The ban is pro-women’s and girls’ rights not vice versa: In addition to being pro-children’s rights, a ban on conspicuous religious symbols is pro-women’s rights not vice versa. It protects women (albeit minimally) from being harassed and intimidated into veiling. Those of us who have fled political Islam know full well the levels of threats and intimidation women have faced both in the Middle East and here in Europe and the West to wear the veil or else. The political Islamic movement behind veiling is the same movement that is waiting to execute Kobra Rahmanpour in Iran, impose Sharia law in Iraq and enshrine Islamic inequalities in the Afghan constitution. It is the same movement that has blown up innocent people on buses, cafes and in office buildings across the globe. Everywhere it has had power, it has murdered and brutalised. Women and girls have been its first victims. Now it is this very movement that is demanding the institutionalisation of its repressive measures against women in the heart of Europe, framed in terms of ‘women’s rights’ and ‘religious freedoms’! What cheek! It is this very movement that have become accomplished and renowned in and symbolic of the assault on women’s right and freedoms. The debate on veiling must be seen within this wider context.
‘My Hijab, My Right’ – I don’t think so: Of course an adult woman has the right to practice her religion, customs and beliefs in realms other than those where she is representing the state or the educational system. Of course it is her ‘personal choice’ to be veiled. But if you remove all forms of intimidation and threats by Islamists, Islamic laws, racism, cultural relativism and ghetto-isation by Western governments, norms that consider women half that of men, and so on I assure you that there will be very few women wearing the veil. Even if there are still those who do so, one must remember that it is not a positive right. ‘My Hijab, My Right’ is like saying ‘My FGM (Female Genital Mutilation), My Right’!!! The veil is an instrument to control a woman’s sexuality, like FGM. It is meant to segregate women. It is in no way like a nose ring as one writer has claimed! Have innumerable women been killed, tortured and flogged for transgressing the nose ring in Europe? I don’t think so. Today, more than ever before, the veil is political Islam’s symbol and women and girls are its first victims. The veil is not just another piece of clothing – just as FGM is not just another custom. I suppose if it were to be compared with anyone’s clothing it would be comparable to the Star of David pinned on Jews by the Nazis to segregate, control, repress and to commit genocide. There is much that will come to light about this Islamic holocaust when the Islamic regime in Iran – a pillar of political Islam – is overthrown.

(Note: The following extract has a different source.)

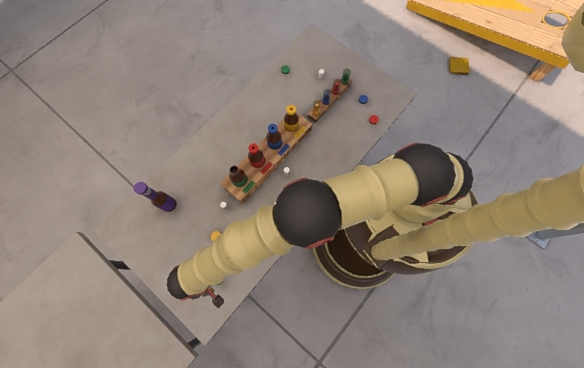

The ban is not racist or discriminatory: Some say that banning religious symbols is racist or discriminatory; in fact, it is discriminatory and racist to create separate laws and policies for different people, including immigrants and women living in Islamist communities in the West. Such ‘differences’ have been so hammered in by cultural relativism and multi-culturalism that a ban of religious symbols immediately causes some to cry racism and demand ‘the right to wear the veil’! In fact, crying racism is the new catch phrase of Islamists and the political Islamic movement along with their supporters in order to shut people up and hinder opposition, as they know full well that no one wants to be called a racist even if the matter has nothing to do with racism.

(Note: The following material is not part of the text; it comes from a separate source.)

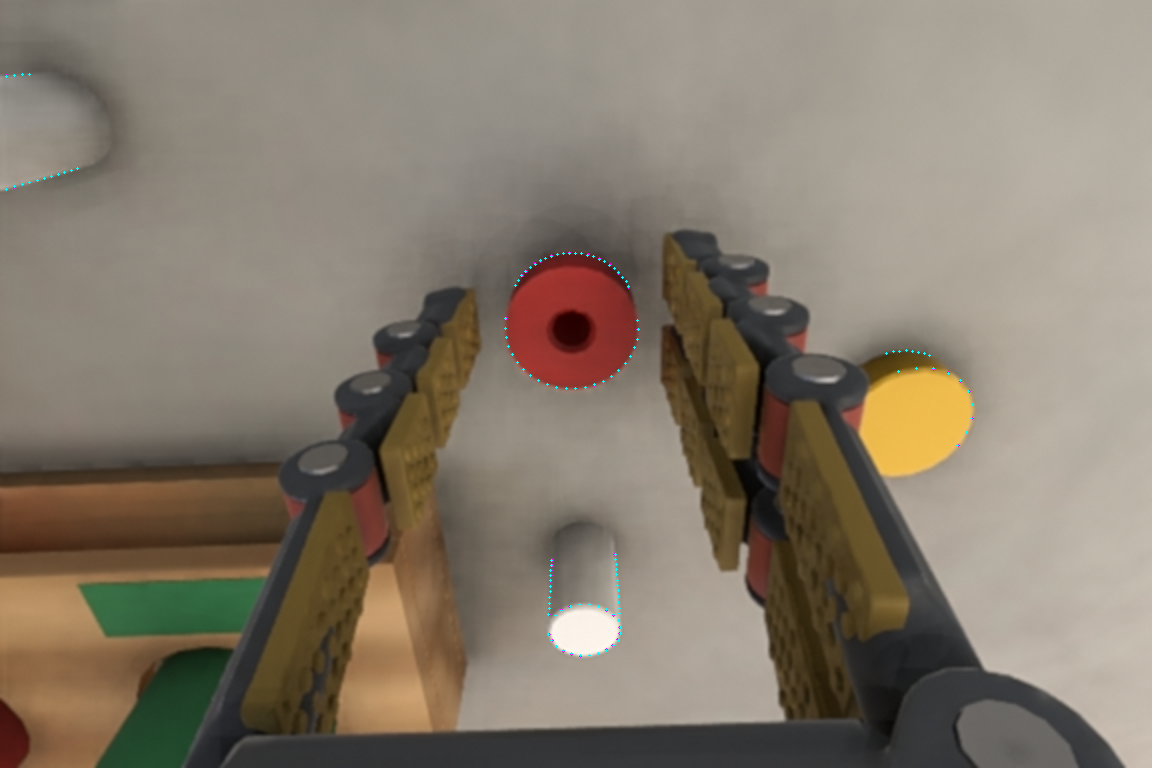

And this labelling as ‘racist’ anyone who criticises Islam or the political Islamic movement has reached preposterous heights. As an example, one woman wrote to me saying she smelt ‘Islamophobia’ (whatever that means) in our call for secularism because ‘Christmas, Easter and many other religious events are celebrated in Britain’ and she could not ‘demonstrate in favour of secularism when [she] knew this [was a] double standard’! She therefore joined the Islamists’ demonstration in defence of the Hejab and against secularism instead of our counter demonstration! Why not join secularist forces and call for further demands such as the banning of religious schools and all religious holidays (as we have)? Suffice it to say that multi-culturalism has made irrationality into an art form. True, racism is part and parcel of the system, but defending secularism has nothing to do with racism. Was the battle for secularism in Europe in the nineteenth century racism against the Church or Christians?
This has nothing to do with supporting ‘imperialist’ France: And of course I mustn’t forget our dear anti-imperialists, which say defending secularism equates supporting the ‘imperialist French state and its education system’. The struggle for secularism and women’s rights has nothing to do with supporting the French government and everything to do with defending progressive human values. These are values that people and the working class have fought and died for. Also, if you continue their bogus rationale then for example no one in France should have opposed the war on Iraq since it would have been siding with the ‘imperialist French state’. These anti-imperialists are so staunchly anti-imperialist that they can be nothing else. Interestingly though they are only anti-imperialist if they can remain reactionary at the same time. When Western governments promoted the Taliban and promote the Islamic regime of Iran, they seem to have amnesia. When women are stoned to death in Iran, when the Afghan Constitution asserts that no human right can contradict Islam, or Sharia law is imposed on Iraq, they are unable to even mutter syllables to show us they are at least alive and breathing.
There are no more pressing issues: And finally, for now, for those who keep on about how many more pressing issues there are than a ‘piece of clothing’; yes, we know the drill – when it comes to women’s and girls’ rights, there are always far more pressing issues. It’s one way of ignoring critical issues and hoping they will go away. But they won’t. At least not while we’re around.